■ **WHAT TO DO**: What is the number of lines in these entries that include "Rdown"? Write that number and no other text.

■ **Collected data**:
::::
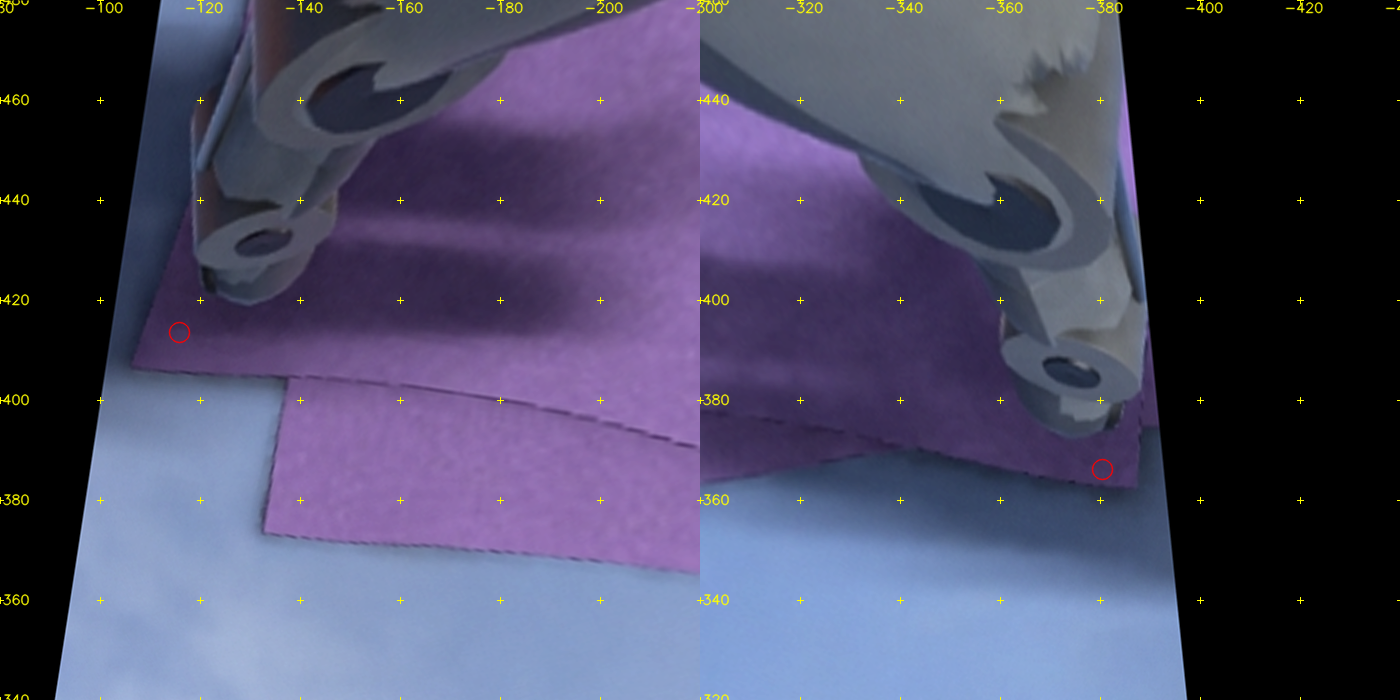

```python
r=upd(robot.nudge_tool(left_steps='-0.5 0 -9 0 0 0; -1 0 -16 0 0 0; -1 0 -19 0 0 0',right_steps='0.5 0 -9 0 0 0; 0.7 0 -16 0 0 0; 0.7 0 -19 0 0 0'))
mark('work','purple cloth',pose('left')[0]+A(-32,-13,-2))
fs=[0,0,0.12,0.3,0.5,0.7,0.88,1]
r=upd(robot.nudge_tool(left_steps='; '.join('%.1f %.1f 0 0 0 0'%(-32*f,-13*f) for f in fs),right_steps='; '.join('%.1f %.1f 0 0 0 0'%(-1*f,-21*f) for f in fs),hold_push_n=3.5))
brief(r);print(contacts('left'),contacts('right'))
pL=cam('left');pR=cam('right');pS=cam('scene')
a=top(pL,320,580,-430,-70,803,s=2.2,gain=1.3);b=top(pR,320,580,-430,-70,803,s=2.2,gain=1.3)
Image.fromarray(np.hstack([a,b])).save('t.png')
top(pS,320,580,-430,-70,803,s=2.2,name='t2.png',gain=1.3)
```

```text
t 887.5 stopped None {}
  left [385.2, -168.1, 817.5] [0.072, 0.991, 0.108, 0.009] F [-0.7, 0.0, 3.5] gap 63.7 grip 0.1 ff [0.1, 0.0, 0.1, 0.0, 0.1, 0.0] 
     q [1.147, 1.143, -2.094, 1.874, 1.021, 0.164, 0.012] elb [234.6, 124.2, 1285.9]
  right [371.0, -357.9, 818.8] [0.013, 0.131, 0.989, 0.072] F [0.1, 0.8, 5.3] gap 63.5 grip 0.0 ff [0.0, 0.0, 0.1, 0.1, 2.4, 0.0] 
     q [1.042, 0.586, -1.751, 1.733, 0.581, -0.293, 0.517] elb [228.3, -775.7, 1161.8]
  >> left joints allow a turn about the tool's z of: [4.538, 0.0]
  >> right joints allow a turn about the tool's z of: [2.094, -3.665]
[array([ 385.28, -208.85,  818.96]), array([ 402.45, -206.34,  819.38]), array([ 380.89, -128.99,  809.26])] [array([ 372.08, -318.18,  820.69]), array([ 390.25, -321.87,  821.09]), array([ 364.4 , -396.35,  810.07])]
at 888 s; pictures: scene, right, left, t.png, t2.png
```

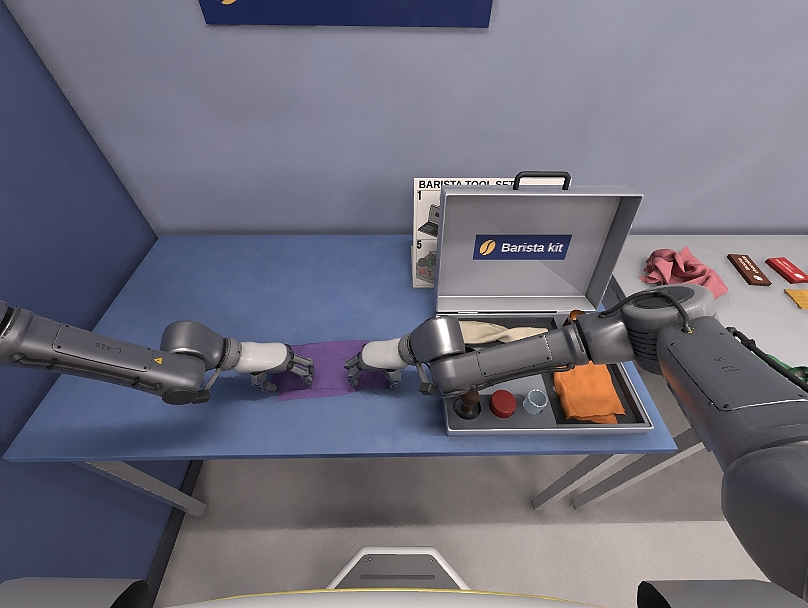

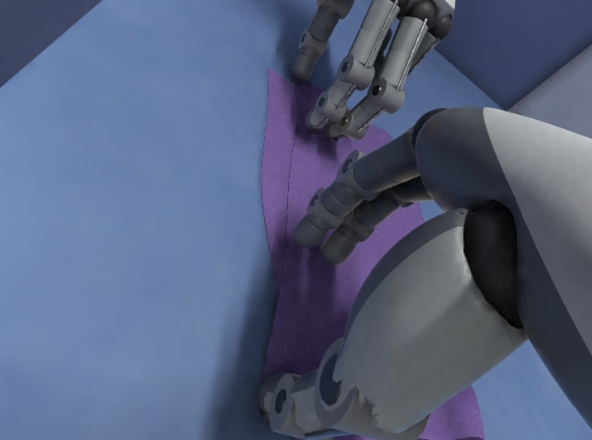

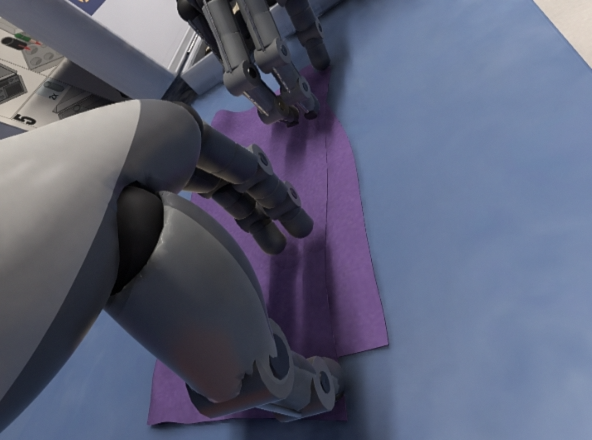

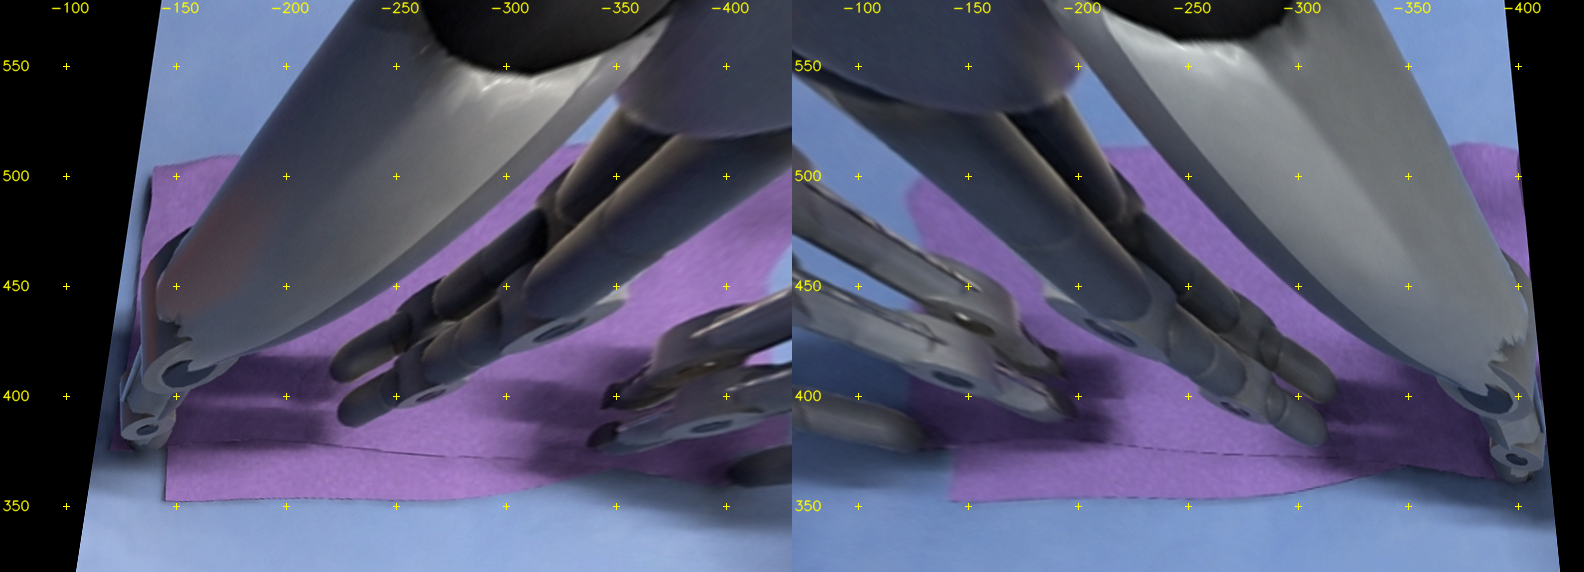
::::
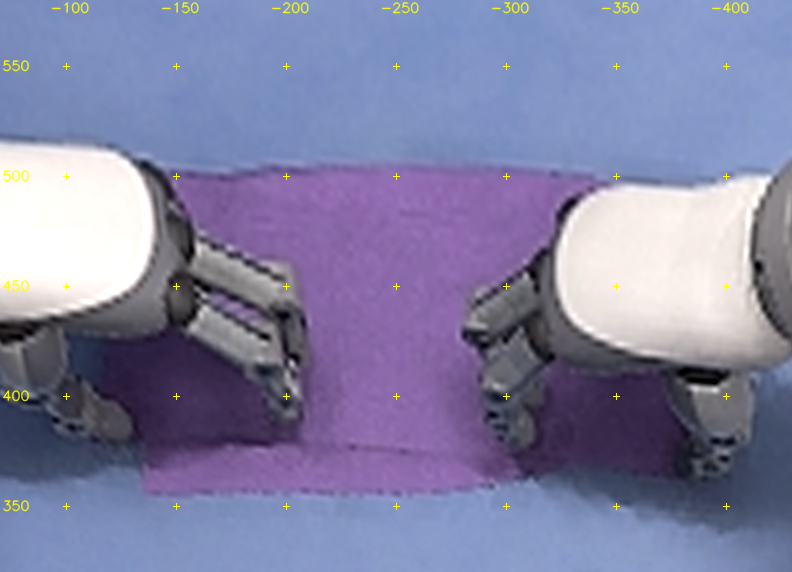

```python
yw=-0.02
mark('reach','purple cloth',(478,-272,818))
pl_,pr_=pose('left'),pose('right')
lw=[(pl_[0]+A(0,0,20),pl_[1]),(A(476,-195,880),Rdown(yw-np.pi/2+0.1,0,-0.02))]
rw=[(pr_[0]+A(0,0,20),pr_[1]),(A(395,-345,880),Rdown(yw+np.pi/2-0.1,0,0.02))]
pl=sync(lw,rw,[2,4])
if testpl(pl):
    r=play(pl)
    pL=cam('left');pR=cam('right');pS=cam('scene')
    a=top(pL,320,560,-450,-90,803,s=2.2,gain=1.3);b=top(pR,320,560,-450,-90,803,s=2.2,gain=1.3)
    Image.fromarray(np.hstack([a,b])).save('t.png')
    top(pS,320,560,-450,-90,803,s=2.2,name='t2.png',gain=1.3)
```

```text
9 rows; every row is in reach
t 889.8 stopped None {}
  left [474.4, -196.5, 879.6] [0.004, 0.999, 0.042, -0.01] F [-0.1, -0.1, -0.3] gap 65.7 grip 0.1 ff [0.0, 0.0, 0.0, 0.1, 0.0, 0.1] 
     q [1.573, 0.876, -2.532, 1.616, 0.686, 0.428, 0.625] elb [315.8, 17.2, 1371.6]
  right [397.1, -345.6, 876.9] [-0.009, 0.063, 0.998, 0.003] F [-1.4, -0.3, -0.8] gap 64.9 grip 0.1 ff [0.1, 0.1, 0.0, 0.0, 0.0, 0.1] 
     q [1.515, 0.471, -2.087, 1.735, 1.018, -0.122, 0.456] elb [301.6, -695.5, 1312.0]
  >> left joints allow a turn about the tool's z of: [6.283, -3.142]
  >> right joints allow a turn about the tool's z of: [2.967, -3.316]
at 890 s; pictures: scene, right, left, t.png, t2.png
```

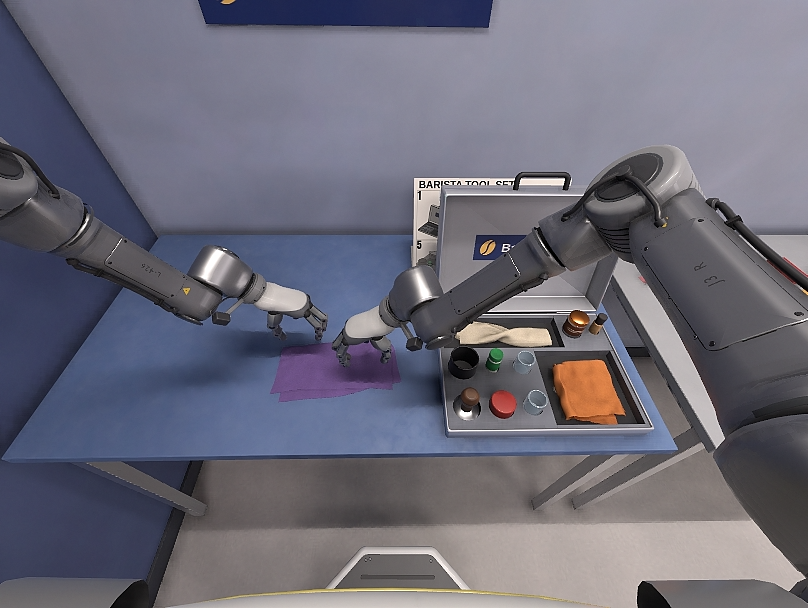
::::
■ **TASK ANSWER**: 2